The Yale Daily News’ recent tongue-in-cheek look at the “Berkeley Complex” (“Berkeley College: Open your doors,” 9/25), a major case of dining hall envy, touches upon an issue that extends far beyond any one college or dining hall. Allocation of scarce residential college resources, both funding and space, is perhaps the most difficult issue in residential college government today.

Berkeley’s transfer restrictions originated in 1999-2000, when they found themselves the only renovated dining hall on campus. But they were certainly not alone, as nearly half of the colleges implemented such policies at some point during my four years at Yale. In Silliman, we faced a perennial space crunch at 12:20 p.m., as all the classes on Science Hill end at once and a deluge of students and faculty overflowing from Commons descend upon our dining hall. This issue reared its head almost every semester in our college council, resulting in peak-hour transfer restrictions for two semesters. The policy, which did not turn away guests of Sillimanders, was ultimately abandoned because it generated significant grief for dining hall workers who had to enforce it. While I agree with many of the arguments cited by the News in their call for Berkeley to open its doors, each of 12 college dining halls cannot and should not be expected to serve much more than a twelfth of Yale’s students. If that capacity is seriously taxed, members of the college should receive priority.

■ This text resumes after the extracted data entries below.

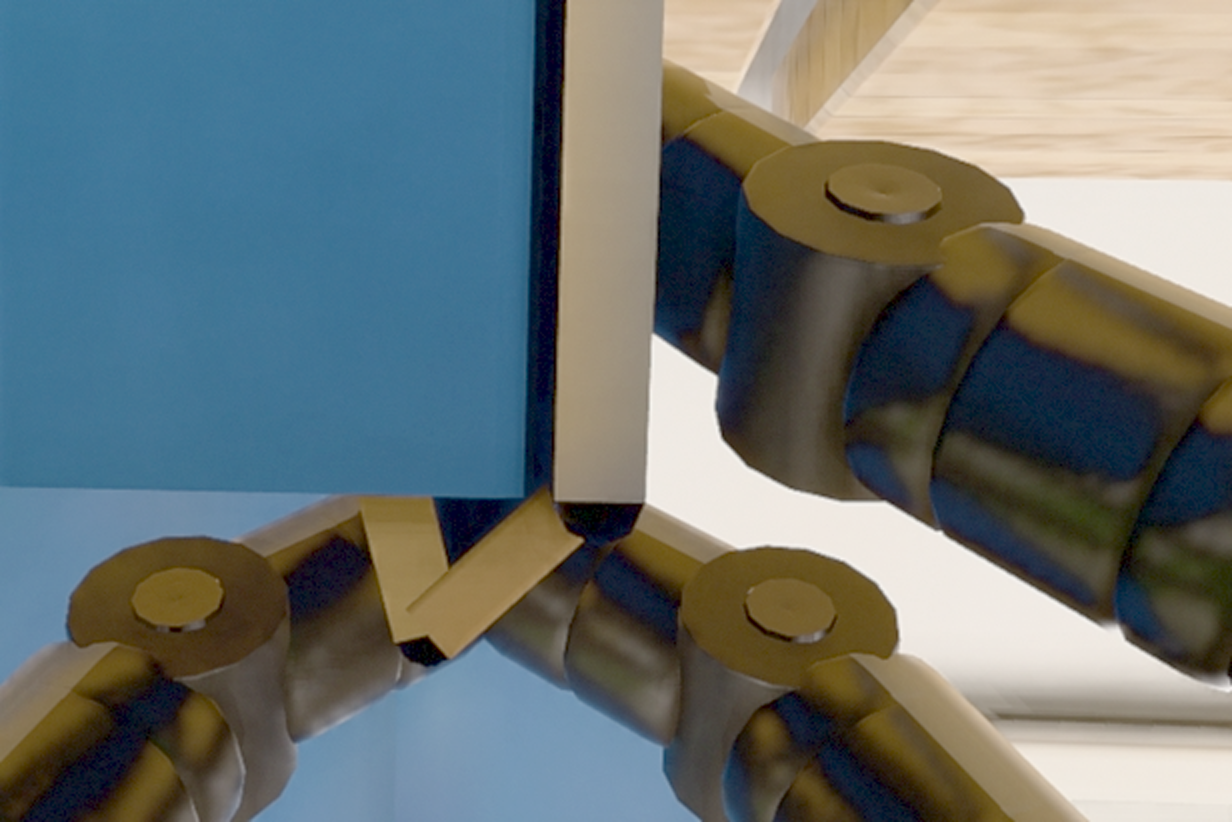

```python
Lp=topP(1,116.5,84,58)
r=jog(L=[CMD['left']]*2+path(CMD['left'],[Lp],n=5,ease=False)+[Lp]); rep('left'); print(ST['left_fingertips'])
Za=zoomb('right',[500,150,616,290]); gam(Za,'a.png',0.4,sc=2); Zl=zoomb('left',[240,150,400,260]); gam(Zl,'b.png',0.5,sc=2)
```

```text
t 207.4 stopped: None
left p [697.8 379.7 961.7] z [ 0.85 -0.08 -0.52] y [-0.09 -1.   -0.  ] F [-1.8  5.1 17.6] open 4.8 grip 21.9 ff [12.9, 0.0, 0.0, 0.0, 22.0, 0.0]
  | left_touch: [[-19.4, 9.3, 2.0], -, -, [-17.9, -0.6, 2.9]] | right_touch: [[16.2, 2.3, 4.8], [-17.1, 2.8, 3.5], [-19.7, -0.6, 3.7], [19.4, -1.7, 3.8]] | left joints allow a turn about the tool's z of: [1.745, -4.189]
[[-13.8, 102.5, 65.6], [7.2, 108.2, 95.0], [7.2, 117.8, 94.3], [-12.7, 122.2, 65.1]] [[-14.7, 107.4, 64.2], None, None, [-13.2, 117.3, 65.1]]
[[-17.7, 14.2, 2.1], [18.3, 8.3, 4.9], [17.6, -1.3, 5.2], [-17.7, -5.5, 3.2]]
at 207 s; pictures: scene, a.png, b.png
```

But issues of limited college resources extend far beyond dining hours. Pierson’s Inferno joined TD’s Exotic Erotic this year amongst major events retired after becoming too big for their college hosts to handle. Only Silliman’s Safety Dance and the Stiles/Morse Casino Night remain as major residential college-sponsored events, and neither fits within a single college’s dining hall. This trend poses a great threat to Yale’s social life, but it is not caused not by college elitism — rather, it arises from harsh economic reality.

As few Yalies may know, much of a residential college’s funding comes not from student tuitions, but rather through that college’s own Parents’ Fund and donations from alumni. Such donors can reasonably expect that their funds be used for the benefit of students within their college, as they could otherwise contribute to general Yale student life funds. This results in the dilemma. It is in all students’ interest for large events to exist, providing both a chance to unwind and an opportunity to reconnect with acquaintances in other colleges. However, it is in no one college’s interest to host such a party. Scratches on the wood floors in most college common rooms alone cost thousands of dollars to repair, and even a significant use fee can fall short of recouping such costs. I do not know how Berkeley is financing their organic endeavor, but if it too is funded from sources other than the Yale University Dining Services money all student pay, the college has a doubly strong responsibility to ensure that its own students have access first.

There probably isn’t an easy solution to this real life example of the tragedy of the commons. Indeed, the price we pay for our strong residential college communities is the division of such campus resources twelve ways. There will probably always be inequities between colleges in space, location, or available funds. So, any solution would have to come from an organization with a broader mandate than the individual college councils, such as the newly reorganized YCC. Perhaps some sort of funding could be established through Yale College itself to defray expenses of university-wide events. But whatever the answer, it must be found soon, before Yale’s University-wide social life goes the way of Harvard’s — nonexistent.

Allen William Dodson ’02 is a former president of the Silliman College Council.